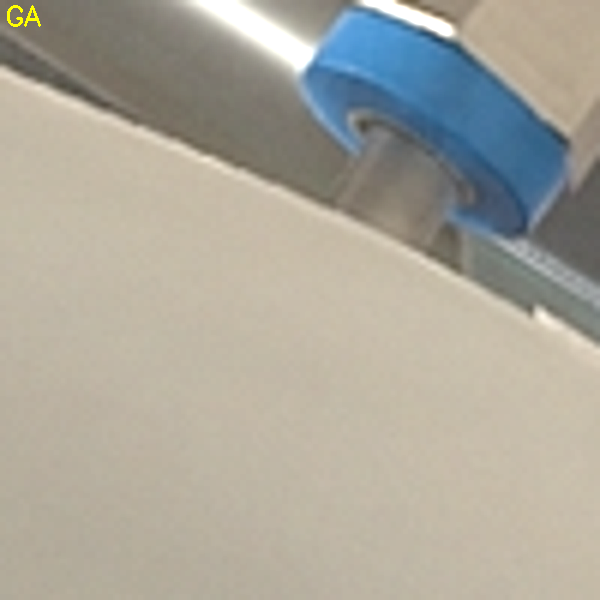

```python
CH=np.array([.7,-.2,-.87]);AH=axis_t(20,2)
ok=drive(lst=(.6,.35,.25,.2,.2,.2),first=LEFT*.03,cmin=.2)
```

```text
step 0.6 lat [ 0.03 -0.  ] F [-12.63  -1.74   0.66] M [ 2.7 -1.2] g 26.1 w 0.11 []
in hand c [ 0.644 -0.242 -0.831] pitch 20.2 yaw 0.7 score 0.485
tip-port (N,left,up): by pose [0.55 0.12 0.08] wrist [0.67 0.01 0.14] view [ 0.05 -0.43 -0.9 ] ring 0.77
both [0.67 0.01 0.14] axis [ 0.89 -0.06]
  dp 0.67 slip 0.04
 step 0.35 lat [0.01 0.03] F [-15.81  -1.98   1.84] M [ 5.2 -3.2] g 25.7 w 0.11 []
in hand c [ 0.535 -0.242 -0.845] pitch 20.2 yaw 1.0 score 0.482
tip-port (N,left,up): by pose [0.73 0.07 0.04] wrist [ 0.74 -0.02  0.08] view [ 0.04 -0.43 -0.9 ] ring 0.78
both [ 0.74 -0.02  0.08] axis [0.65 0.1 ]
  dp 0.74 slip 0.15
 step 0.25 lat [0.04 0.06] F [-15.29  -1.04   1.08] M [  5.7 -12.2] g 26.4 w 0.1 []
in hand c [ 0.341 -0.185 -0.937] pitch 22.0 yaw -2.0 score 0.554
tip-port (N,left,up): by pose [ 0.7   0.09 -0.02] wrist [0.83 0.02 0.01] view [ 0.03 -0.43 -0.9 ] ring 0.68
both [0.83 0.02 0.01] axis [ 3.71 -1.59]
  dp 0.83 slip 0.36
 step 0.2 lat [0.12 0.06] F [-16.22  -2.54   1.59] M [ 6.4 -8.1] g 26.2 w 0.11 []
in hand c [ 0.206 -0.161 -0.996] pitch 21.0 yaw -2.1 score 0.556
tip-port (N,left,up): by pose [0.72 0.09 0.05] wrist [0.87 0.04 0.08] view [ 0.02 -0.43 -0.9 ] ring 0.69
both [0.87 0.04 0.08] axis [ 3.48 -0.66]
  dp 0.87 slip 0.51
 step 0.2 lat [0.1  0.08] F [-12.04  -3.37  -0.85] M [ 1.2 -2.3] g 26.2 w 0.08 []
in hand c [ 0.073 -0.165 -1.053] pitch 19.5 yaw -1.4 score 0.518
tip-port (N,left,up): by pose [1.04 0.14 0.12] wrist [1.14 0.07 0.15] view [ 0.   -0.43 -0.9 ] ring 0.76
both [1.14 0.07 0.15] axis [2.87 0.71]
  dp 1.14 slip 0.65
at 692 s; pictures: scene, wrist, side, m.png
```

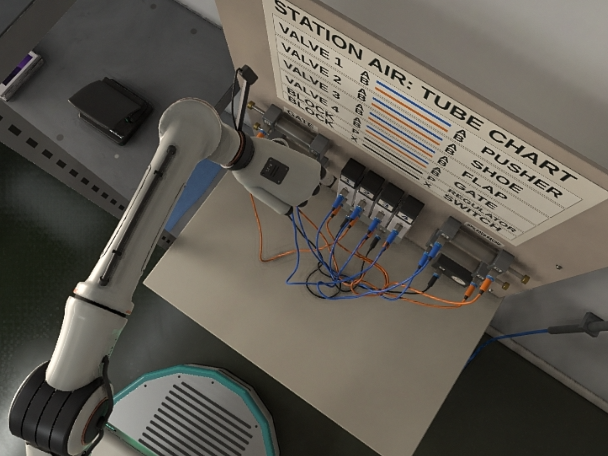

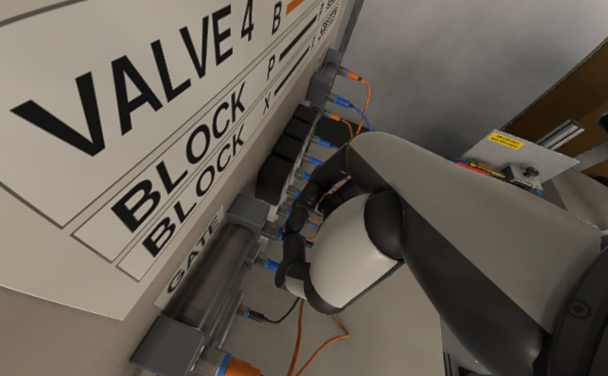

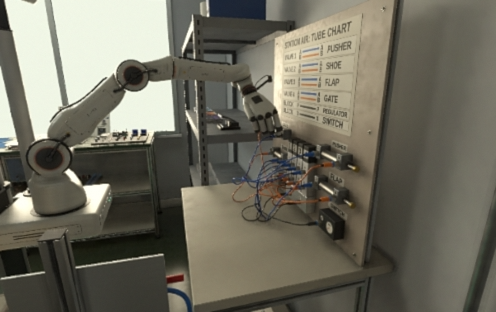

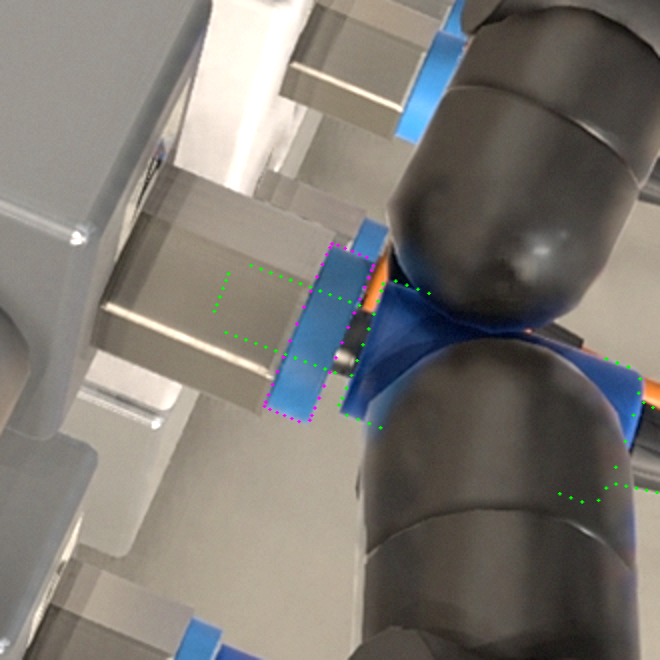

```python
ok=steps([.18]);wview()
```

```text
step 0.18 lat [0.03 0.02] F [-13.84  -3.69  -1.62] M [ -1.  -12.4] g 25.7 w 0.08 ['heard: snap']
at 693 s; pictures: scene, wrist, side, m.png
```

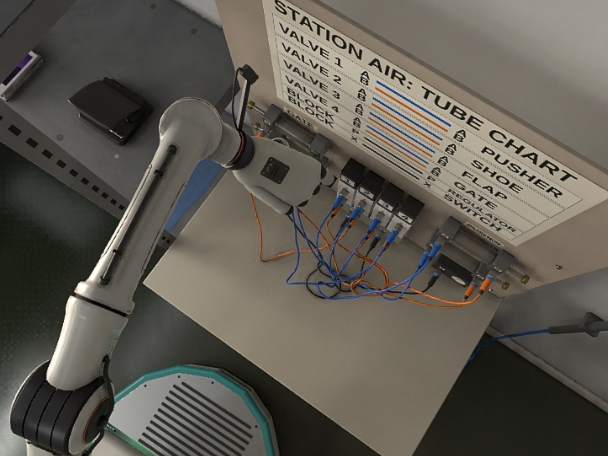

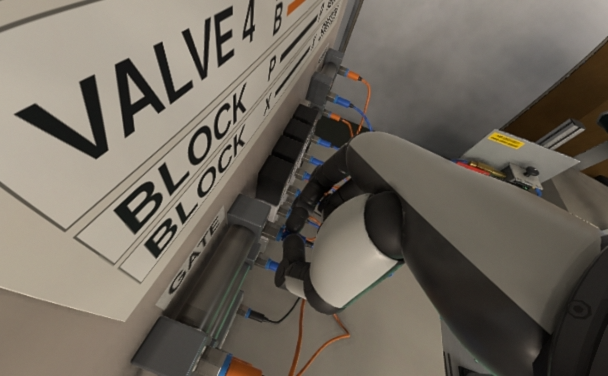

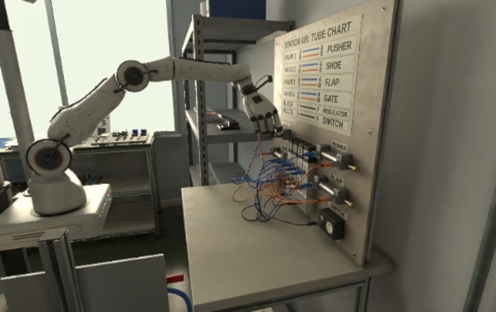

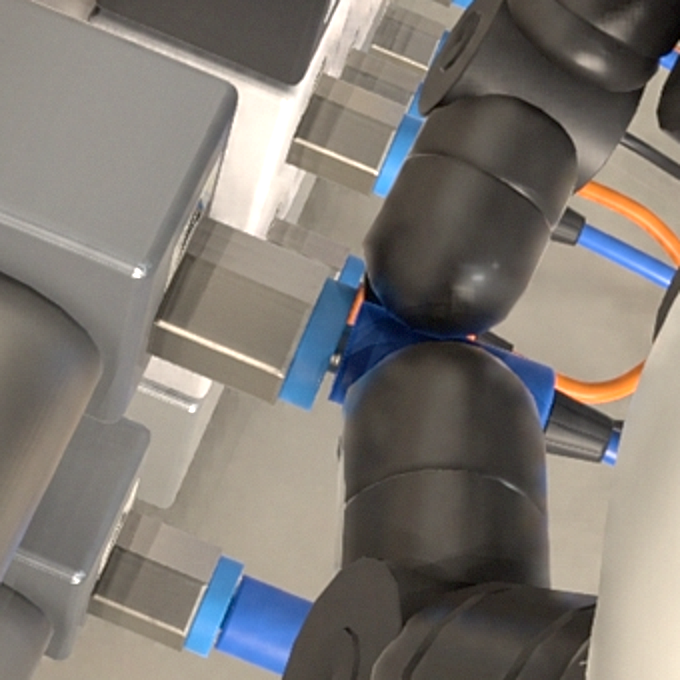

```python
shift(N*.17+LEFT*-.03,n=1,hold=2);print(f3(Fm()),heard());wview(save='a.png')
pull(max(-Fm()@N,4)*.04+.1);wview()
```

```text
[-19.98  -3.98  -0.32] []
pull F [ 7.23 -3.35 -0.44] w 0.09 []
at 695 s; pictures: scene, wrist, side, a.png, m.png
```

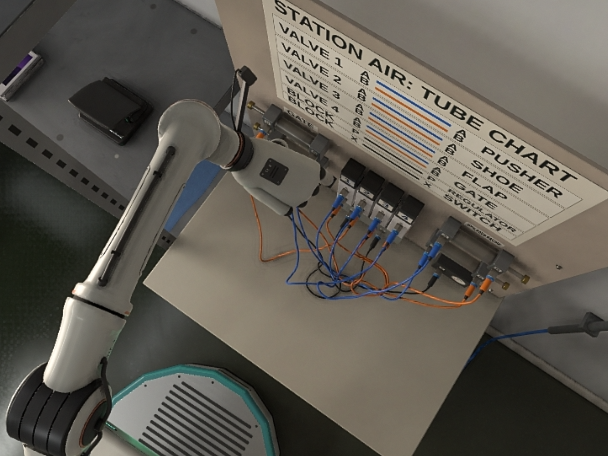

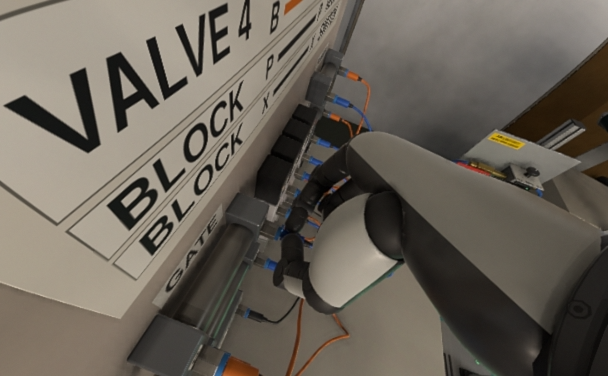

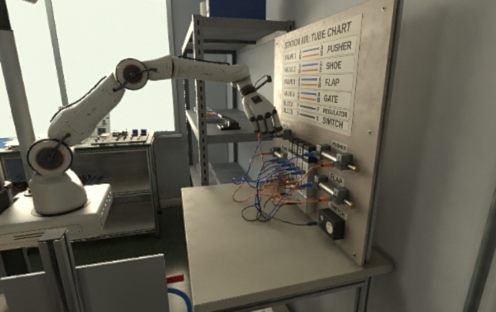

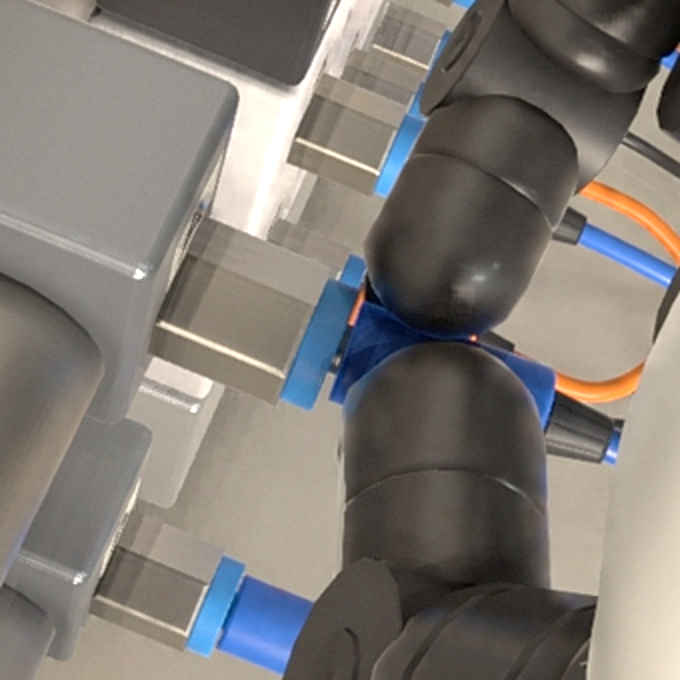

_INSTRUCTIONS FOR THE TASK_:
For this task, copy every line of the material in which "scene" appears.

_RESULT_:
at 692 s; pictures: scene, wrist, side, m.png
at 693 s; pictures: scene, wrist, side, m.png
at 695 s; pictures: scene, wrist, side, a.png, m.png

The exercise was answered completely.